Per rispondere a queste domande è necessario adottare una visuale che non consideri in maniera astratta il rapporto tra giovani e religione, come se quest’ultima fosse un’entità lontana, ma piuttosto che parta “dalla realtà religiosa vissuta, da ciò che donne e uomini sperimentano nella loro vita quotidiana”.
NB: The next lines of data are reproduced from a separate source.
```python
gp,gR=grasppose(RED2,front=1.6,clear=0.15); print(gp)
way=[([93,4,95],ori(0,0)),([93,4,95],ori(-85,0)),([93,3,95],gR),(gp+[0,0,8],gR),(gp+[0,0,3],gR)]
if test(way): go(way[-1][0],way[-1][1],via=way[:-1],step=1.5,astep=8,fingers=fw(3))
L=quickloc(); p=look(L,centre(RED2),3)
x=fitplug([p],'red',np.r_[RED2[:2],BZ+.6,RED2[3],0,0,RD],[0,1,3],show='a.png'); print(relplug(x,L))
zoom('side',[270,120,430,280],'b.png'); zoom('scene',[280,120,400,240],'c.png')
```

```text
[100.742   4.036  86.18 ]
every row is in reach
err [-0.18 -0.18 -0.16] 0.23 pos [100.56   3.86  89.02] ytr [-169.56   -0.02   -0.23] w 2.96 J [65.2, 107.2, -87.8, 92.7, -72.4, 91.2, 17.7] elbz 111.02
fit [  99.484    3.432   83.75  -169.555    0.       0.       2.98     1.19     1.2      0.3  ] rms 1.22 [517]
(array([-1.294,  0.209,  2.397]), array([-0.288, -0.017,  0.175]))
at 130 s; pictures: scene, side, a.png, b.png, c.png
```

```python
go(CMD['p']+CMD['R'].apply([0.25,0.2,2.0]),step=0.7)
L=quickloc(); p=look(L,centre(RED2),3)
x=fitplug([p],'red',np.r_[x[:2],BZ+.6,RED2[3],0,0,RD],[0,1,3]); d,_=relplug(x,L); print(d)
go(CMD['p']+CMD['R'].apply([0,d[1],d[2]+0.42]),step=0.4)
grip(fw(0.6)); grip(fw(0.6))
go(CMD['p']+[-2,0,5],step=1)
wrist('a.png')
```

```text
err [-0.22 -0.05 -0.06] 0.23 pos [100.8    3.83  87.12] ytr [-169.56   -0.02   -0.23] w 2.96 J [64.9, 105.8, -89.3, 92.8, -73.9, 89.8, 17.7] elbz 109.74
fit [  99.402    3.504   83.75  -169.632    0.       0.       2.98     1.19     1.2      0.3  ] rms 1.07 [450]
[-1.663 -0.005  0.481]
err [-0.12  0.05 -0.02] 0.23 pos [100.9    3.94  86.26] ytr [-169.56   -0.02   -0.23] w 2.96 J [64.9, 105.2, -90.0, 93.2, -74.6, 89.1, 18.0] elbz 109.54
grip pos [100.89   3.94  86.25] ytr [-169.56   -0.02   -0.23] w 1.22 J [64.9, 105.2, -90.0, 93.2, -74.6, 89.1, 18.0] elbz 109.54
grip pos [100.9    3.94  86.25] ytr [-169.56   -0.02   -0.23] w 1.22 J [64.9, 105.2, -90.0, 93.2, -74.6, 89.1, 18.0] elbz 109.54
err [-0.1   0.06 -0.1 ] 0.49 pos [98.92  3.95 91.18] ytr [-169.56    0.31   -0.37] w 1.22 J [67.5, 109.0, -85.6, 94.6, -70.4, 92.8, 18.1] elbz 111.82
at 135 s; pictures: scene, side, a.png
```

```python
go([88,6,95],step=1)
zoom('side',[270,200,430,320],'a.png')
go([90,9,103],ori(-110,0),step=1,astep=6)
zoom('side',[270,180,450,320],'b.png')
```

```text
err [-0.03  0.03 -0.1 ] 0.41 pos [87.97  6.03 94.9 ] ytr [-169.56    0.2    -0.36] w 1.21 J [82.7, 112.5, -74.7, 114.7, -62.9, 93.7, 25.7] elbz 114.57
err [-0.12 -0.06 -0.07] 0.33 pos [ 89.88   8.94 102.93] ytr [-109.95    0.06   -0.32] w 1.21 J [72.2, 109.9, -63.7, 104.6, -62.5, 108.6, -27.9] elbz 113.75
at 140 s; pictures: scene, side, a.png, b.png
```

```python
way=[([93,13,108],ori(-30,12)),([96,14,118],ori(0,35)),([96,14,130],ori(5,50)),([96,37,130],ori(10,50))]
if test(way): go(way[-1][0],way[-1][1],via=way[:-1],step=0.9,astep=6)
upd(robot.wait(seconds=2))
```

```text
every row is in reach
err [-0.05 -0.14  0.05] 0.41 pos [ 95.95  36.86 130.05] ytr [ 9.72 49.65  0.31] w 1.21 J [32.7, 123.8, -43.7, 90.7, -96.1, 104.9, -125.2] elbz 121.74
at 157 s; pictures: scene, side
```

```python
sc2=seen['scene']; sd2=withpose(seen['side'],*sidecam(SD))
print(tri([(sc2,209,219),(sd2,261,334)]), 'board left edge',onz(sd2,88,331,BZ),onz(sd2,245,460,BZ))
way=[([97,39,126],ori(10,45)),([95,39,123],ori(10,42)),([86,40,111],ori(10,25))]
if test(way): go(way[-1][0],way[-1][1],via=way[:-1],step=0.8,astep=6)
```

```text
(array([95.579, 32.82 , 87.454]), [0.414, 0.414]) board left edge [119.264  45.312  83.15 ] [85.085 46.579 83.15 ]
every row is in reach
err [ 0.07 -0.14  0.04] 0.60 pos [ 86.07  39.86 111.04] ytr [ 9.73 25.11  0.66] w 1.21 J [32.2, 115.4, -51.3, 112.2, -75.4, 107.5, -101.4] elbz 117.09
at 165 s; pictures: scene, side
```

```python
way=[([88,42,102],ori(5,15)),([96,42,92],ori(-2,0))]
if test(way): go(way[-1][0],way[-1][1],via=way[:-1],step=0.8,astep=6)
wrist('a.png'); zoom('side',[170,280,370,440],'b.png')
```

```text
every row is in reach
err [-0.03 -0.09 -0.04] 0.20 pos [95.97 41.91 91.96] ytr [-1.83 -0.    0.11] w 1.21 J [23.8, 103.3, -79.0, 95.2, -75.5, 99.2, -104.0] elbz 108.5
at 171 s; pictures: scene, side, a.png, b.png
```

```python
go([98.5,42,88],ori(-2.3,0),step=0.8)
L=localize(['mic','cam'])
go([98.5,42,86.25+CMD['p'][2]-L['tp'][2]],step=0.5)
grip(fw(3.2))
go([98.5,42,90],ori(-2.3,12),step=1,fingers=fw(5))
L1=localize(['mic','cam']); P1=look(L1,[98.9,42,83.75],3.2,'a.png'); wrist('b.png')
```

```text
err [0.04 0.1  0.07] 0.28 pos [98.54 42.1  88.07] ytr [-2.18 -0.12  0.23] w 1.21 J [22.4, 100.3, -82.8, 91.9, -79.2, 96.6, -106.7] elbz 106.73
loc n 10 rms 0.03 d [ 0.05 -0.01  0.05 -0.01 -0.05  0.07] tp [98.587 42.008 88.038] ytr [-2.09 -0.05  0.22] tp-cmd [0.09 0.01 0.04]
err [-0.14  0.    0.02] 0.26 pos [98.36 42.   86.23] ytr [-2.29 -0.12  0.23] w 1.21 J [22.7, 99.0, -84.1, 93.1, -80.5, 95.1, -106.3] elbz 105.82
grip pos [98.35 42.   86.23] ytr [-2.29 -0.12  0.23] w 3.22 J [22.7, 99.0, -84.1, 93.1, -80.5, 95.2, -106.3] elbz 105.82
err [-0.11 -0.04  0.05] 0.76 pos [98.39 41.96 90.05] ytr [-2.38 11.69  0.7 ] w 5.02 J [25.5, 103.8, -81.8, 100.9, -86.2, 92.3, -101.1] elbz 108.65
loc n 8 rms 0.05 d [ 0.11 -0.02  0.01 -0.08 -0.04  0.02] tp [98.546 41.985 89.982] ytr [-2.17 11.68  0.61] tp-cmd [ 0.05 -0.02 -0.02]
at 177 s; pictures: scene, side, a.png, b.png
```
Per troppo tempo, in ambito pastorale ed educativo, si è insistito solo sul “dover essere religioso” perdendo di vista l’uomo concreto e le espressioni storico-sociali della religiosità. Per troppo tempo si è educato prestando più attenzione al fondamento e alle riflessioni sulla natura umana piuttosto che al “fenomeno” come se quest’ultimo fosse trascurabile e ci si potesse concentrare sul punto di arrivo senza avere ben chiaro il punto di partenza o, in altri termini, guardare al modello ideale senza ben riflettere su mezzi e condizioni per raggiungerlo. Ancora oggi prevale in molti adulti investiti di responsabilità educativa l’idea che per educare i giovani alla sfera religiosa sia sufficiente tornare a quanto fatto e vissuto al tempo in cui si aveva la loro stessa età, e che le ricette del passato (spesso proprio in quanto tali) siano sempre e comunque valide, astraendo così dalla presa d’atto dei profondi cambiamenti che hanno riguardato il mondo giovanile negli ultimi decenni.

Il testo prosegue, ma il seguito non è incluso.